Once upon a time (December 18, 2013) in a land not so faraway (Cape May Airport), we brewed batch number 278. It was 15-barrels worth of SOJO, our South Jersey Secession Session Scottish Ale – malty, medium-bodied and oh-so tasty.
We know what you’re thinking:
Geez, CMBC, you’re up to batch number 572 now! A lot has happened since that December day. This was so long ago, you only had seven employees, compared to the 39 you have now. And you only brewed 1400 barrels a year, as opposed to the 4500 barrels you produced in 2015. Heck, Britney Spears’ “Work Bitch” was still on the Top 40 list back then! Why are you dwelling on beers of winter’s past?
Here’s the thing — We didn’t put that batch of SOJO on tap in our tasting room, at least not all of it. And we didn’t ship all of it off to accounts in Jersey or Philadelphia, either. In fact, this was so long ago, we weren’t even distributing in Philly yet.

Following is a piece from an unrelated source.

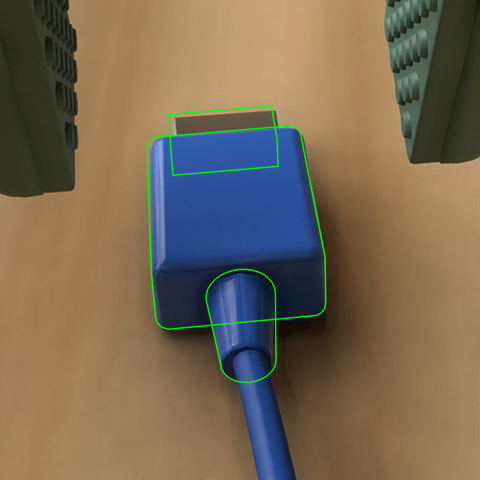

Instead, we added 20 different yeast and bacteria strains from a local supplier to 50% (about 220 gallons) of the brew before stowing it away in a warm room ideal for microbial growth, and going about our regularly-scheduled program.
While we kept working – hiring new employees, brewing on a relatively new 15-barrel system, and dreaming about the day we’d be able to move into a second production facility – the beer soured. What ended up fermenting was essentially an early version of Turtle Gut, the delightfully tart American sour made with a slightly different microbial mixture that would eventually kick off our sour program.
On May 29 last year — a year and a half after we brewed batch number 278 and the month we realized that dream of a second production facility — we combined our stowed-away SOJO with a fresh batch of this Turtle Gut, by now a fan favorite. The mixture of aged beer and new — and all of the beautiful bacteria strains therein — was poured into nine French oak, freshly-dumped wine barrels and left to age again.
“I’m happy we had the foresight to sit on it,” says Chris. “We could have bottled it and had a simple release, but we sat on it and blended it and sat on it again. Now, not only do we have a releasable amount instead of a limited one-off, we have a more complex beer that tastes even better than a year ago. This is hard to do. It’s risky because you don’t know what you’re going to get. There could be oxidation or contamination. But we decided to wait it out for the full two years. It takes guts.”
No pun intended.
You know that saying, good things come to those who wait? This week, we tasted from those nine barrels, thrilled to see not only that our patience paid off, but that each barrel produced a slightly different flavor profile.
“Some were more funky, some were more tart, and some picked up on the residual red wine flavor of the wood,” says Head Brewer Brian Hink. “We blended all 530 gallons together in our blending tank, which is where the brew is now.”
Some time in the near future, a six-man team will package this yet-to-be-named beer into 2,500, 750ml champagne bottles, which can handle the pressure of refermentation. (The beer is bottled flat and a refermentation takes place in the bottle to produce the carbonation.) Then we’ll cap them off and introduce them to the world as the first in our brand-spanking new reserve series: Stow Away.
In the meantime, get excited.
“This is serious beer geekery,” Brian says.